A strange thing happened at the office a couple of weeks ago.  I had a consultation with a young lady who had been having some health issues lately which had not been resolving, in spite of her having been to a number of doctors (including at least one other chiropractor). The consultation went well (or so I thought) and I recommended that the next step be to get some x-rays and schedule a more thorough exam so that we could really get to the bottom of her problem.  Just as she was about to schedule the exam, her boyfriend stopped her, looked at her, and said, "Do you REALLY think you need ANOTHER exam?"  She paused, thinking about the other exams she'd recently had, which had led to no help, and then decided against it, and left.  After all, she had come in the hopes of simply jumping straight to a treatment - without any exam - so that she could "try it out."  This is not an uncommon mindset, and even some of my own friends have occasionally texted me and asked things like, "Do you know a good chiropractor I could see who won't make me do an exam?"  This question baffles me!  But I can see where people are coming from.  After all, I am a patient as well as a doctor, and I have had some incredibly shoddy "exams" in my life.  The worst which comes to mind was a $600 "exam" I was billed for which consisted of a technician taking my blood pressure, pulse, temperature and weight and then a doctor asking me if I'd been in the woods recently ("No") and then shrugging, listening to my heart and lungs for 15 seconds, and then stating "You're fine."  !?!?!?  Needless to say, I've never been back to that doctor. I could have taken my own vital signs and declared I was fine for free!  With "exams" like that - which seem to be done just for the sake of bilking insurance companies - it's no wonder that patients perceive them as a money-making waste of time.

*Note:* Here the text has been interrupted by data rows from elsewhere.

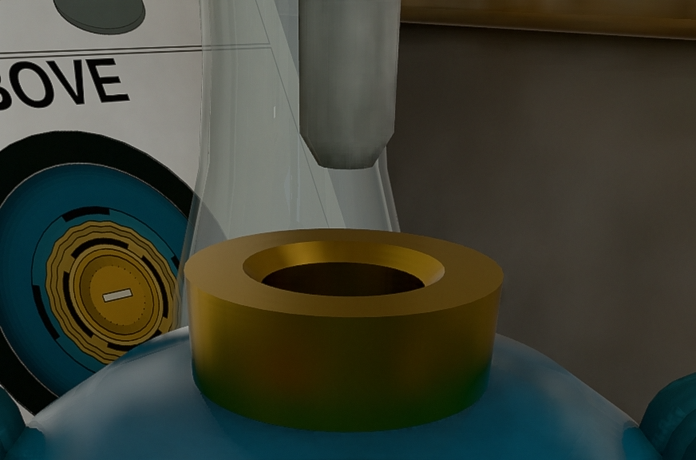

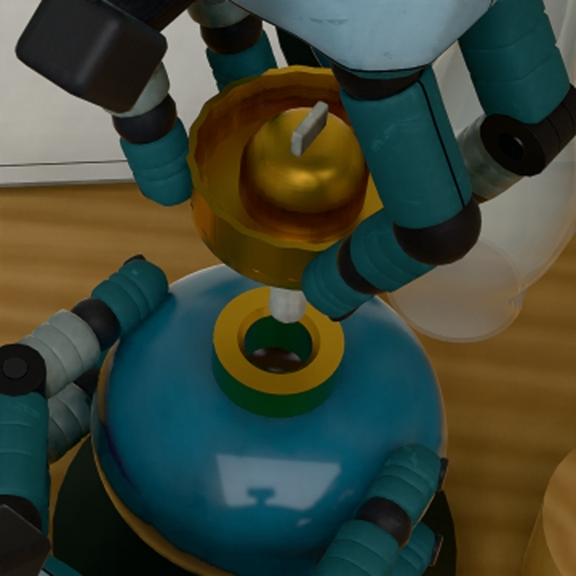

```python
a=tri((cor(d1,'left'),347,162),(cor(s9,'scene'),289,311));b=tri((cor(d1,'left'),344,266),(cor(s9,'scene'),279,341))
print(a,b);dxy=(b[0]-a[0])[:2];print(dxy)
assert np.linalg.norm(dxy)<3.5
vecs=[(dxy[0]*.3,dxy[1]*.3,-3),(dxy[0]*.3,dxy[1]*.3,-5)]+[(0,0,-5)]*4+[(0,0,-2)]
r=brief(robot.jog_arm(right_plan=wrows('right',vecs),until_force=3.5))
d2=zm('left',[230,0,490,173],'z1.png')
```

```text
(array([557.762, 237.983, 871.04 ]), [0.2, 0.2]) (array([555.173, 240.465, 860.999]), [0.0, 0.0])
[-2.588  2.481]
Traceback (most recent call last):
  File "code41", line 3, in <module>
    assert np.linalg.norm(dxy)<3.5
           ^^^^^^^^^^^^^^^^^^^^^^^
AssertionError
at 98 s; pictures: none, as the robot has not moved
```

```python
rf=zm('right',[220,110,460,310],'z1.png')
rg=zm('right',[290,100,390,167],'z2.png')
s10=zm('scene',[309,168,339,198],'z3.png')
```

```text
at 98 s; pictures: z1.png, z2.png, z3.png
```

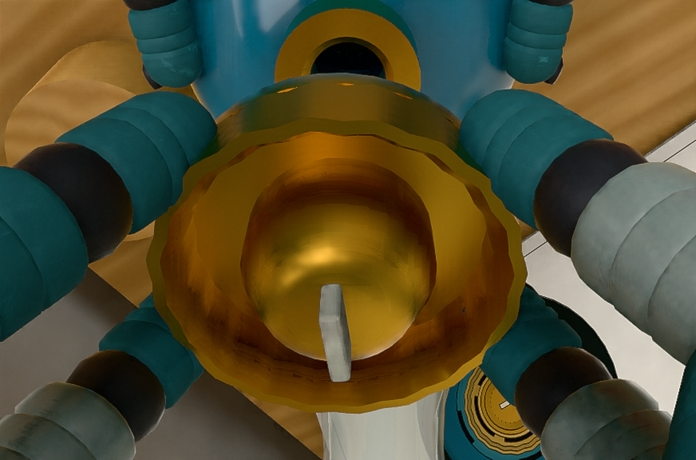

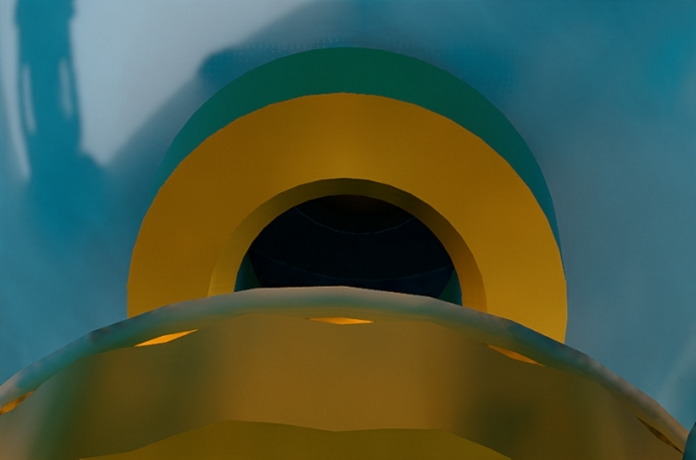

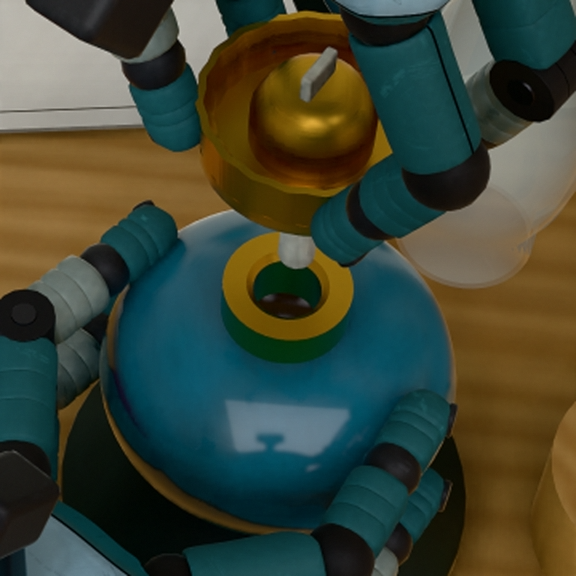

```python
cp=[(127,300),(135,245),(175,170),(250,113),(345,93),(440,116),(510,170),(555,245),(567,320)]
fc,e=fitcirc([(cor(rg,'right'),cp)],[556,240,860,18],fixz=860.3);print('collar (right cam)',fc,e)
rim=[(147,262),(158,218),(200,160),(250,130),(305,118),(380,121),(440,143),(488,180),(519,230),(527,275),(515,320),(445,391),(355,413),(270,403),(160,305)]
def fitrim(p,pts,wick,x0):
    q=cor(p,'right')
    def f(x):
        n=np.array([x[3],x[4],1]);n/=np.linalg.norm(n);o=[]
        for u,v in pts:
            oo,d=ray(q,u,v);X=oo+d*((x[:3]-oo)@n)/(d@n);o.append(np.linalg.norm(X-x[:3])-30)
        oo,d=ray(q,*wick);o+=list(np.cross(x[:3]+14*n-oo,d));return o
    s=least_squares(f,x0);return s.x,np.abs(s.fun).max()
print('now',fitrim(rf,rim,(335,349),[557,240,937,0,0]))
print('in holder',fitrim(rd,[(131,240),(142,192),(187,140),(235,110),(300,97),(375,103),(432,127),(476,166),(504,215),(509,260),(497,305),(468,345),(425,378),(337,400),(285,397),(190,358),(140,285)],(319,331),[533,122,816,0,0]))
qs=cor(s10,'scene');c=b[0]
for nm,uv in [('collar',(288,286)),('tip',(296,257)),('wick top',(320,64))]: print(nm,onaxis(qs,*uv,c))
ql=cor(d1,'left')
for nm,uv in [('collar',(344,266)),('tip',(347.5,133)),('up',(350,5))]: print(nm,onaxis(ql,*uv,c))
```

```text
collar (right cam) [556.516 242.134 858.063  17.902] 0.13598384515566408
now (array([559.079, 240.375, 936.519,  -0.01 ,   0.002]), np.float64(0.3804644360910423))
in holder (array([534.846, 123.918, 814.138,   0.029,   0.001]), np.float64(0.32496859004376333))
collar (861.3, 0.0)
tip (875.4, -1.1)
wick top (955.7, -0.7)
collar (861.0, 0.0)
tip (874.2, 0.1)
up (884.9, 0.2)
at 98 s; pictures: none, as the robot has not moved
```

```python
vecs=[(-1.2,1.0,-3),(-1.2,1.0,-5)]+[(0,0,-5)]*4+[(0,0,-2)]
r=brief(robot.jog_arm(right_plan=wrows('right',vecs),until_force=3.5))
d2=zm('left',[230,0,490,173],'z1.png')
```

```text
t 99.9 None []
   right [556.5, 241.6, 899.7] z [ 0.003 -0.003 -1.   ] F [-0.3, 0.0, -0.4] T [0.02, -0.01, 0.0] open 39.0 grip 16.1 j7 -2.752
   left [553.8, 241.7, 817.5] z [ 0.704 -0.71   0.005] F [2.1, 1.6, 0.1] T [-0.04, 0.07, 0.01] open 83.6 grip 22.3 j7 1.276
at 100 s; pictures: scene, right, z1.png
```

And yet, an exam is critical if you're expecting some kind of treatment from a doctor - particularly if you've never seen them before!  A lot of people come to chiropractic thinking that it's all about "popping bones."  "I just need to be cracked right here! I couldn't get it myself this morning, and my wife is out of town!" After almost 20 years in chiropractic, I know that it's a whole lot more complicated than "popping" bones, even if it doesn't look like it.  There is absolutely an art as well as a science to it, and I know from personal experience (as well as that of my friends and mentors) that things are not always as they seem, and that to skip a good exam is a disservice to the patient and a very risky proposition to the doctor. 

I don't accept insurance in this office.  As such, I am not tempted to bill for big worthless exams just for the money.  I do a detailed and honest exam that gives me the information I need to assess a case on all 4 bases of health: structure, nutrition, toxicity and emotional.  In our exam, not only do we check the spinal alignment, but we also do a number of neurological tests that you are unlikely to ever have performed on you outside of a neurologist's office! Why? Because we are concerned about FUNCTIONAL neurology and FUNCTIONAL health.  Symptoms alone are misleading. We need to dig below the surface.  That means doing an exam.  And then, if and when you start treatment?  We have to do periodic RE-exams, in order to monitor the progress.  Exams are kind of like an airplane pilot looking at the controls.  Even though MOST of what happens on a plane is on autopilot, would you really feel good to know that the pilot rarely, if ever, put his eye on those numbers and controls?  Of course not! That's your life in their hands there!  Same thing with your nervous system. This is your life we are talking about here.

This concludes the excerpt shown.